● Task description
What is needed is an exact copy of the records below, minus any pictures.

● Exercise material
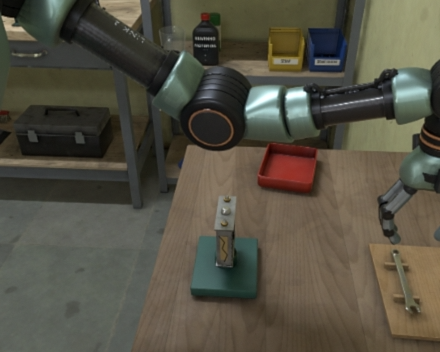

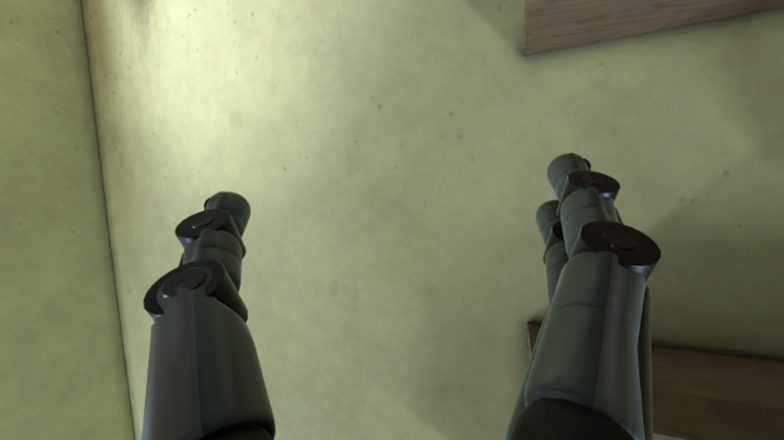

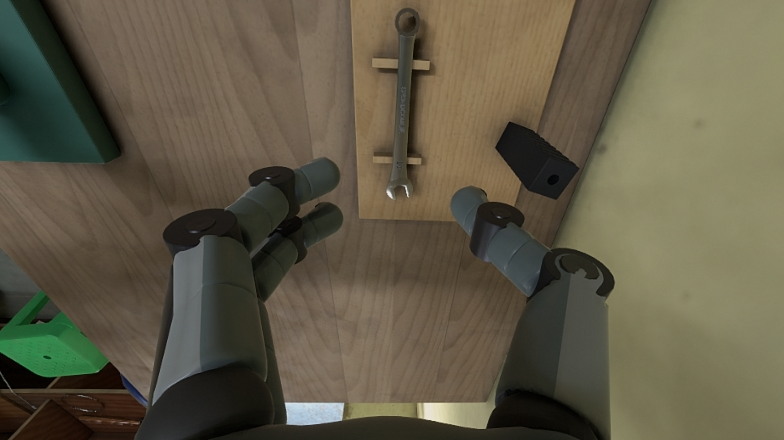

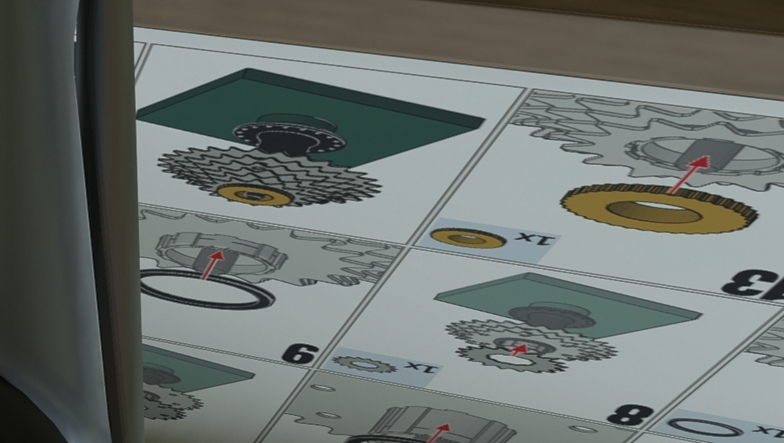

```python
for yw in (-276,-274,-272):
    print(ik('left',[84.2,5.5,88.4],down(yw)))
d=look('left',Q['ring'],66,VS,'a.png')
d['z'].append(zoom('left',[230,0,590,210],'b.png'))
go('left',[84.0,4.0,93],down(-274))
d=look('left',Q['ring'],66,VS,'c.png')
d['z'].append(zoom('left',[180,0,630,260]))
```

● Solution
```python
for yw in (-276,-274,-272):
    print(ik('left',[84.2,5.5,88.4],down(yw)))
d=look('left',Q['ring'],66,VS,'a.png')
d['z'].append(zoom('left',[230,0,590,210],'b.png'))
go('left',[84.0,4.0,93],down(-274))
d=look('left',Q['ring'],66,VS,'c.png')
d['z'].append(zoom('left',[180,0,630,260]))
```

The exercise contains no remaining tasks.